И никогда никакая девочка ни на него, да что уж – ни на кого не смотрела так, как смотрела на Сеныча. Он сидит, такой маленький, скрюченный, на табуретке, как щегол на жердочке, голову набок, глаз хитрый – а она на него, откуда-то сверху – даже если она сама низенького росту, все равно сверху, свысока – и —
эх.
Даром что они приходили в студию совсем телятами, кто в пятнадцать, кто в шестнадцать, но всем сразу становилось ясно: самый важный курс, самый главный – это актерское мастерство, курс Сеныча. И все туда ходили, и даже те, кто в актеры-то не собирался. Тишка с самого начала шел к Сенычу определенно. Это только совсем недавно так повернулось, что он на цирковое дело переключился. А Гарик собирался в театральные режиссеры – так оно и вышло потом, но от Сеныча он тоже с ума сошел, ни одного занятия не пропустил, играл в спектаклях как миленький. Ну сказал: «Диня, пойдем, ты не представляешь, какой это мужик».

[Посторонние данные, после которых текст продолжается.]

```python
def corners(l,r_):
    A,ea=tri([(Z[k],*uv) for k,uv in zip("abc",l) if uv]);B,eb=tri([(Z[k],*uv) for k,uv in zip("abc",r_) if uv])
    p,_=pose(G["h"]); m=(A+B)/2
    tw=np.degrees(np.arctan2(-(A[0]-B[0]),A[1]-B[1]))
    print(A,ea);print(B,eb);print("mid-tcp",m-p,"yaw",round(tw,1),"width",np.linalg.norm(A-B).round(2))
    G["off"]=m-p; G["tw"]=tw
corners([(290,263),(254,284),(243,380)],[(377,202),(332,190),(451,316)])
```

Он сдуру и пошел. И пропал.
Это ж так не передать – ну что сейчас про атмосферу рассказывать? Пошлая история. Что-то он с ними творил. Вроде ругался на чем свет, и со свету сживал, и издевался бесчеловечно, говорил: «В сухумском питомнике я видал такие хлопоты мордой, как вы мне тут выделываете», а ему самому: «Умри, Дениска, хуже не бывает» – но воля ваша: у каждого из них он создал твердую уверенность – лучше меня, лучше нас всех вместе на свете нет. Иногда после занятий собирались – узким кругом – у Сеныча дома. Потом, конечно, когда у них с Иркой началось, он их уже домой не звал, там жена и все дела. Но до того – стихи! и споры об искусстве! и всякое. И они все там бесились-орали, а над всем этим парил он, Сеныч, усмехаясь – очень довольный.